La répartition des rôles sociaux paraît au départ très claire : les Longstreet sont des libéraux de gauche, épris de bonne conscience humanitaire et de grandes idées progressistes ; les Cowan ont en revanche un profil de bourgeois conservateurs, elle avec ses manières et son tailleur immaculé, lui avec ses longues conversations téléphoniques d’avocat d’affaires au service de labos pharmaceutiques plus préoccupés par le business que par la santé des citoyens. Les gentils et les méchants ? Pas si simple, bien sûr. Le texte de Yasmina Reza et la mise en scène de Roman Polanski se chargent de redistribuer régulièrement les cartes, histoire de montrer que ces gens-là se sont avant tout construit une façade de respectabilité cachant leurs insatisfactions et leurs névroses. Ainsi de Penelope Longstreet, écrivain qui n’a presque rien écrit, et de son mari, gentil nounours se soumettant docilement au diktat domestique de sa femme. Quant aux Cowan, leur attachement matérialiste aux objets leur évite de se regarder en face et de se dire ce qu’ils ont sur le cœur. Les deux événements les plus dramatiques, véritables climax de l’intrigue, sont ô combien symboliques : une gerbe de vomi sur des livres d’art et la mise à mort d’un téléphone portable. Points de non retour dans la gestion de la crise : la propriété, sacrée pour les deux couples, est par deux fois salie, détruite, piétinée, et la querelle d’enfants initiale n’est plus qu’un lointain souvenir ; ce sont des adultes transformés en bêtes fauves qui sont prêts à se sauter à la glotte.

Une comédie inquiète

La vigueur du dialogue et la suprême efficacité avec laquelle Polanski quadrille à la caméra son espace restreint, jouant avec les focales, disposant au premier plan des accessoires aussi importants pour la dramaturgie que pour la beauté du décor — notamment un bouquet de jonquilles — contribuent à l’efficacité jouissive et mordante de Carnage. Mais il faut avouer que ce film-là est avant tout un immense film d’acteurs. On peut simplement se laisser aller à la griserie de voir un quatuor de solistes virtuoses donner vie et fougue à cette brillante partition. On peut aussi analyser à quel point chacun s’empare d’un registre de comédie et le pousse à un degré d’excellence mémorable. Pour Foster, c’est le tremblement intérieur qui se transforme en déformation physique, visage pourpre de colère, veines du front saillantes, rides monstrueusement apparentes. Pour Winslet, c’est la musique de la voix, des aigus aux graves, de l’harmonie à la stridence.
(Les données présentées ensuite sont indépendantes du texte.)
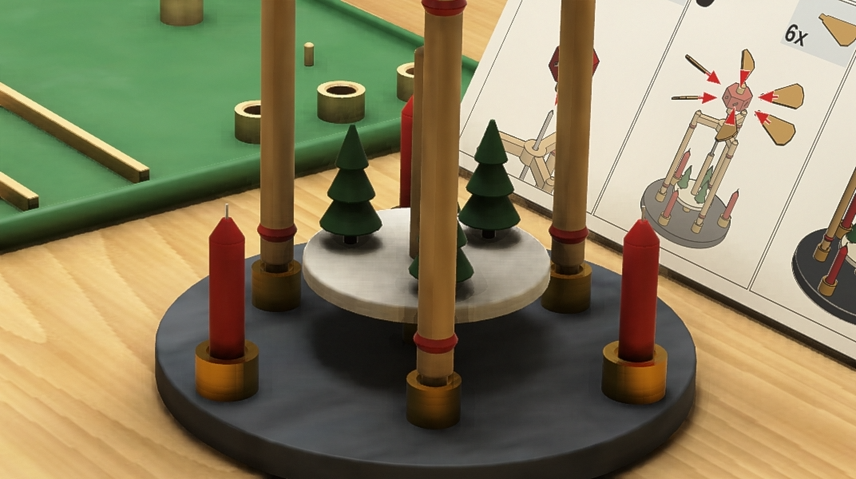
Pour Reilly, c’est la mutation progressive de la bonhomie feinte à un j’m’en foutisme réel, de l’hypocrisie à la sincérité. Et pour le meilleur des quatre, l’immense Christoph Waltz, c’est le génie des ruptures, puisqu’il ne joue que de ça, passages intempestifs d’une conversation avec ses hôtes à l’agressivité retenu à une autre au téléphone où il exhibe un cynisme chaleureux et enjoué. On sait déjà que certains jugeraient Carnage comme un petit Polanski. C’est qu’ils confondent le film et son propos : derrière les apparences frivoles et quotidiennes d’un psychodrame en appartement se joue peut-être le crépuscule de notre époque matérialiste et bourgeoise.

pour aller plus loin

vous serez sans doute intéressé par...

Mardi 15 mars 2022 S’il y a une date à ne pas oublier, c’est bien celle du vendredi 17 mars à 20h — tant que vous y êtes, ajoutez le lieu, l’Aquarium Ciné-Café — jour où sera (...)
Mardi 14 mars 2017 Compositeur au chômage, Ben n’a pas le choix : au cours d’un dîner de famille, il doit convaincre une chanteuse à succès de signer sur son prochain (...)
Mardi 2 février 2016 Après s’être égaré en racontant les tribulations gore d’un randonneur se sciant le bras pour survivre (127 heures), Danny Boyle avait besoin de se rattraper. Le natif de Manchester fait le job avec une évocation stylisée du patron d’Apple, première...
Mardi 5 mai 2015 De et avec Alan Rickman (Ang-Fr-ÉU, 1h57) avec Kate Winslet, Matthias Schoenaerts…
Mardi 29 avril 2014 De Jason Reitman (ÉU, 1h51) avec Kate Winslet, Josh Brolin…
Mardi 8 avril 2014 De Neil Burger (ÉU, 2h19) avec Shailene Woodley, Theo James, Kate Winslet…
Mercredi 6 novembre 2013 Une actrice, un metteur en scène, un théâtre et "La Vénus à la fourrure" de Sacher-Masoch : un dispositif minimal pour une œuvre folle de Roman Polanski, à la fois brûlot féministe et récapitulatif ludique de tout son cinéma. Christophe Chabert
Jeudi 22 août 2013 Alors que la rentrée cinéma est majoritairement dominée par des cinéastes entre 40 et 60 ans, deux octogénaires vont surprendre par la vigueur de leurs derniers opus, aussi inattendus que flamboyants de maîtrise : Woody Allen avec "Blue Jasmine" et...
Samedi 17 août 2013 Une fable futuriste sombre, furieuse et politique, nourrie à la culture cyberpunk et filmée par le cinéaste de District 9 : une réussite qui tranche par son ambition thématique et son absence de compromis avec les superproductions américaines...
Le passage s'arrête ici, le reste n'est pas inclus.